Le durcissement est probablement ailleurs que dans ce texte.

Il est d’abord, paradoxalement, dans la souplesse désormais de la définition de l’offre raisonnable d’emploi. Jusqu’alors cette définition était largement donnée par les textes, qui prévoyaient une dégradation des caractéristiques de l’offre (salaire, distance acceptable) en fonction de la durée du chômage. Désormais c’est le PPAE négocié (et amendé) défini par le demandeur et son conseiller Pôle emploi qui précise ce que sera l’offre raisonnable à accepter, l’encadrement de la loi restant général. L’instruction du 3 janvier 2019 indique que le demandeur doit accepter une offre avec un niveau de salaire pratiqué dans la région pour le type d’emploi considéré mais a le droit de refuser une offre de salaire inférieur, qui ne serait pas compatible avec ses compétences ou qui serait à temps partiel s’il recherche un temps complet. La dureté des dispositions précédentes conduisait à écarter, en pratique, les sanctions. Désormais, les dispositions apparaissent raisonnables : les sanctions deviendront effectives.

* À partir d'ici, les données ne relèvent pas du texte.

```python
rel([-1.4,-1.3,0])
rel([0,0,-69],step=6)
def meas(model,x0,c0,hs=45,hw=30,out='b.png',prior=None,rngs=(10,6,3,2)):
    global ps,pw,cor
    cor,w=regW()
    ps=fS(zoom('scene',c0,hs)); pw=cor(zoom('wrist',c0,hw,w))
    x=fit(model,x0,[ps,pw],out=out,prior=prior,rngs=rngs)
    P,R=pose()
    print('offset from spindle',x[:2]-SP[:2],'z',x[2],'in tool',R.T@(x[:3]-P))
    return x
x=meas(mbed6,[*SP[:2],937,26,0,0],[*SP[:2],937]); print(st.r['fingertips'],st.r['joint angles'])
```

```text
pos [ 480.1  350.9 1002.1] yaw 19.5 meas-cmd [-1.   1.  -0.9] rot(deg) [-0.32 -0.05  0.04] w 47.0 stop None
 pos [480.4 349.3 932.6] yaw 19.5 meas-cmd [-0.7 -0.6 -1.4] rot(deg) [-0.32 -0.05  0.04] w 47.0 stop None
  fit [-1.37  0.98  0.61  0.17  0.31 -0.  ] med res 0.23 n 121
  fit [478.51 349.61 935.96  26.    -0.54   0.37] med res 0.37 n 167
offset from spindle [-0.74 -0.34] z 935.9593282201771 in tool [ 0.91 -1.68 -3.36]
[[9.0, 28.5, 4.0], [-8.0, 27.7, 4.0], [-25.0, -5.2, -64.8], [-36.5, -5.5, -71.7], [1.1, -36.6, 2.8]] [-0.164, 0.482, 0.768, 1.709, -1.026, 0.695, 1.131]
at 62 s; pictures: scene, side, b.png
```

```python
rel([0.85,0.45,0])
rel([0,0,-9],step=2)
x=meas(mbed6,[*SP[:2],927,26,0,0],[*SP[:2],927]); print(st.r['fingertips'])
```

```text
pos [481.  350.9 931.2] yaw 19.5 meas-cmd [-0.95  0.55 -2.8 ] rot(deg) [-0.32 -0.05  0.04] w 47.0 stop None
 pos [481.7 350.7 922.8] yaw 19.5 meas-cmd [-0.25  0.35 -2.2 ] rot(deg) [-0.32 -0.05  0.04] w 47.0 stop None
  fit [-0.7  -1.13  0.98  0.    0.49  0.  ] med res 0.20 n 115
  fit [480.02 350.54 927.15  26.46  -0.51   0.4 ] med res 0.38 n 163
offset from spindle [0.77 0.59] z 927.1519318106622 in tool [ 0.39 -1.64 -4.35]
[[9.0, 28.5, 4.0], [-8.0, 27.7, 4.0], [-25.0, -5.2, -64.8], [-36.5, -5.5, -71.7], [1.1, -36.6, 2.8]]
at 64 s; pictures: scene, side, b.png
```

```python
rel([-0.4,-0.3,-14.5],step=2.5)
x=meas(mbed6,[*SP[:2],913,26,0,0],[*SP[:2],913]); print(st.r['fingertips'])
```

La vraie question toutefois est celle du degré de priorité que revêt le contrôle des demandeurs d’emploi et des moyens que Pôle emploi y consacre, sur demande exprès de l’Etat. Sur le principe, le contrôle est pleinement légitime et les sanctions aussi, dès lors qu’elles s’appliquent intelligemment (l’absence a un rendez-vous peut être involontaire ou accidentelle). Ce qui chiffonne, c’est la priorité très politique donnée à cette dimension de contrôle, d’une part parce que Pôle emploi n’est souvent pas en mesure de remplir sa part du contrat (suivi, proposition de formations ou d’emplois), d’autre part parce que le pourcentage de personnes sanctionnées paraît faible : les résultats annoncés en août 2018 d’une campagne vérifiant la recherche active d’emploi évoquent, sur une campagne qui a certainement sélectionné des profils suspectés d’inertie, 12 % de personnes sanctionnées, moyenne qui recouvre des demandeurs d’emploi de longue durée indemnisés par le régime de solidarité (le taux de sanction monte alors à 15 %) et des demandeurs non indemnisés (les sanctions passent à 19 %). Au final, le taux de fraudeurs, on peut en convenir, est faible. Much ado about…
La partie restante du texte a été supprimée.